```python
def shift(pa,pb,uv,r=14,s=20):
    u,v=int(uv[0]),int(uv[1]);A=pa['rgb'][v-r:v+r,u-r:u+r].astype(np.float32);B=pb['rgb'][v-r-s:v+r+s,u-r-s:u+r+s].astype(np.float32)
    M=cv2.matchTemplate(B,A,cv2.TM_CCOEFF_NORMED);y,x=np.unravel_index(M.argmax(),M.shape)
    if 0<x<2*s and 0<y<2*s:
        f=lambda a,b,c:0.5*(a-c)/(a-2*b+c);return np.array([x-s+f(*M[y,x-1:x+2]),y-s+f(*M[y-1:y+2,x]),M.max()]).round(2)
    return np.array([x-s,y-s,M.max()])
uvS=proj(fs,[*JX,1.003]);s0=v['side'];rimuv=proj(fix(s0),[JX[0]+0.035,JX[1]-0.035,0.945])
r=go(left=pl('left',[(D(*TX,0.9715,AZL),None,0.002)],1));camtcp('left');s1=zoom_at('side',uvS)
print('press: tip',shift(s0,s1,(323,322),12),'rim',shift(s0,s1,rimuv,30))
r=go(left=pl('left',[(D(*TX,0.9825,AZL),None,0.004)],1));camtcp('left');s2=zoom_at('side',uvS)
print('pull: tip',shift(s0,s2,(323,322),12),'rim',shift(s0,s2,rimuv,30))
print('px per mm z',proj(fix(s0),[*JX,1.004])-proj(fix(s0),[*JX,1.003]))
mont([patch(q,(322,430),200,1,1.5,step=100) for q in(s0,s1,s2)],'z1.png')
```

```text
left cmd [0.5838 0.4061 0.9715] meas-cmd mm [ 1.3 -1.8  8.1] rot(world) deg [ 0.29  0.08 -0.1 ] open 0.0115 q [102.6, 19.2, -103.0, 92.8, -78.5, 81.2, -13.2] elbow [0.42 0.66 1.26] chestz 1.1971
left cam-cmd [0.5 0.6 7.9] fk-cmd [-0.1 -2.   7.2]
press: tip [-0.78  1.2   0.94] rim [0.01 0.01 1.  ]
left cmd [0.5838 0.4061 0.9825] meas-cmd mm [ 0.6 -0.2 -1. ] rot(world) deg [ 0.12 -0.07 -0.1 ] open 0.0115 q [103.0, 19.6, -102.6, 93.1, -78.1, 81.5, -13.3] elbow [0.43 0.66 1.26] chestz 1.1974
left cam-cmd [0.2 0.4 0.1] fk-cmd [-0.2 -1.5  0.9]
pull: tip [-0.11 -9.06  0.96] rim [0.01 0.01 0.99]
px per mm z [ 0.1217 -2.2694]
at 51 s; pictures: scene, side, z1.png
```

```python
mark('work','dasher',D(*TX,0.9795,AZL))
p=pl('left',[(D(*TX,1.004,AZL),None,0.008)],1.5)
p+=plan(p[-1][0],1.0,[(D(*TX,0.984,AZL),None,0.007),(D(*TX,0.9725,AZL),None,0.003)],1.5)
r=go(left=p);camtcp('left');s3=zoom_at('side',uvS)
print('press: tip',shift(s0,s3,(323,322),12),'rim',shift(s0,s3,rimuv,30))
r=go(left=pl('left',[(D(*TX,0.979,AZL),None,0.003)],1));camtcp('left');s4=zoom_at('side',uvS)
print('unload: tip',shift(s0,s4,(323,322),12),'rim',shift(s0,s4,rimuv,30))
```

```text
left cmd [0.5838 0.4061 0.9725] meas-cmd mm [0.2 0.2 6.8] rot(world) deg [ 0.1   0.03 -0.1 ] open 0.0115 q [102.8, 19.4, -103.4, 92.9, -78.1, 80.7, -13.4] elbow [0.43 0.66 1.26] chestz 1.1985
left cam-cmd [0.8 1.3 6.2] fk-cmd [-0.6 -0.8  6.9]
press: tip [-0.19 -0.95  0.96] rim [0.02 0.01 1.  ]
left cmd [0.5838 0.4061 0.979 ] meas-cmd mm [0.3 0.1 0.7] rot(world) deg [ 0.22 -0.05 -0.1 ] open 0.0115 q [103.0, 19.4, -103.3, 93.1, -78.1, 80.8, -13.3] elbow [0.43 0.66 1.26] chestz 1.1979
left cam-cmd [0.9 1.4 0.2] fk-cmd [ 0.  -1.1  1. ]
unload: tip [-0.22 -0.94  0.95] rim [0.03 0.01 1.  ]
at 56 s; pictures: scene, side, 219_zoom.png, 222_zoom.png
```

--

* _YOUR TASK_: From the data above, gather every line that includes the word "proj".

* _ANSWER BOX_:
uvS=proj(fs,[*JX,1.003]);s0=v['side'];rimuv=proj(fix(s0),[JX[0]+0.035,JX[1]-0.035,0.945])
print('px per mm z',proj(fix(s0),[*JX,1.004])-proj(fix(s0),[*JX,1.003]))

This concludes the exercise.